For at least 150 years attitudes towards sex have been changing, and these shifts have made many words obsolete. The social setting changes. For example the decriminalization of homosexuality in Germany has made Paragraph 175 of the penal code historical. Gradually we may expect words reflecting those fateful numbers to change. Finally, there is a new factor: political correctness, which leads to language policing. There are reasons for being uneasy about this tendency. However, it also makes one think. The expression fag hag is not only misogynistic, but does a great injustice to the women it describes who are not hags and whose intention in associating with gay men are purely honorable. Likewise, dinge queen (for someone who prefers African American partners) seems gratuitously insulting.

To some extent the tendency of words to fade and finally retreat from the field is countered by the detoxification trend, whereby words like queer and dyke are recovered. So far, however, this trend is not general, and many abusive words have not had their “renaissance.” A good thing, too.

INTERLINGUAL BORROWING AND INTERNAL SHIFT OF MEANING

When the vocabulary of one language is less developed than another with which it is in contact, one finds the migration of words from the richer language to the less evolved one. In the field discussed in this book the greatest interlingual source of borrowing has been the classical languages, Greek and Latin. However, English has borrowed extensively from French; now French is returning the compliment. In the technique known as calque, a native word or words is reinterpreted in the light of a meaning common in the donor language, e.g. armario. A classic example of double borrowing is French gai becoming English gay becoming French gay.

Most borrowings in Western languages are from other Western languages. Today, though, the homolexicon may be undergoing an influx from Japanese, thanks to the popularity of manga and anime.

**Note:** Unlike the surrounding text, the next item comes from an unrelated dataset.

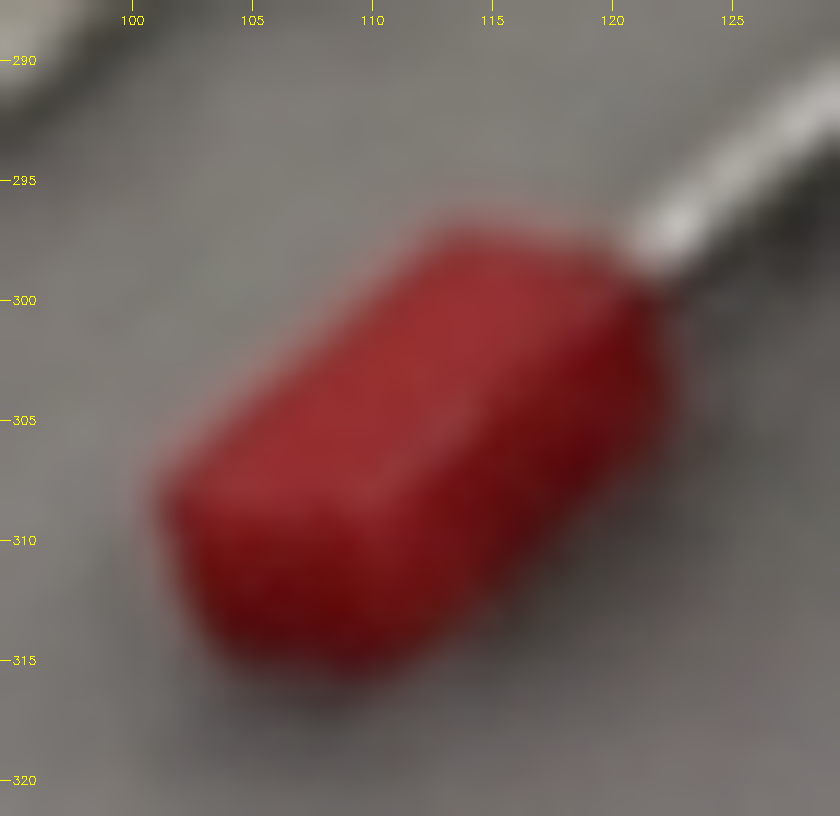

Semantic shift (change of meaning) is particularly important in the field covered by this book. Such recycling of words has partly to do with economy. It is easier to adapt an existing word, equipping it with a new meaning, than to coin a new term. Recycling also has the advantage of concealment. When first introduced, a recycled term may be used freely without outsiders catching on. For most people water sports are surfing, waterskiing and the like. For some gay men, however, the term refers to urolagnia, erotic play involving urine. There may be a certain mischievous delight in flaunting the expression in front of “rubes” who haven’t a clue as to what is really being discussed.

Slang and argot tend to be economical, making use of the device of polysemy, the assignment of multiple meanings to a single word. Adding a new meaning to an existing word is easier than inventing something out of whole cloth, or importing it from abroad. Foreign imports are, of course characteristic of the intelligentsia, whose members often travel and wish to advertise their cosmopolitanism.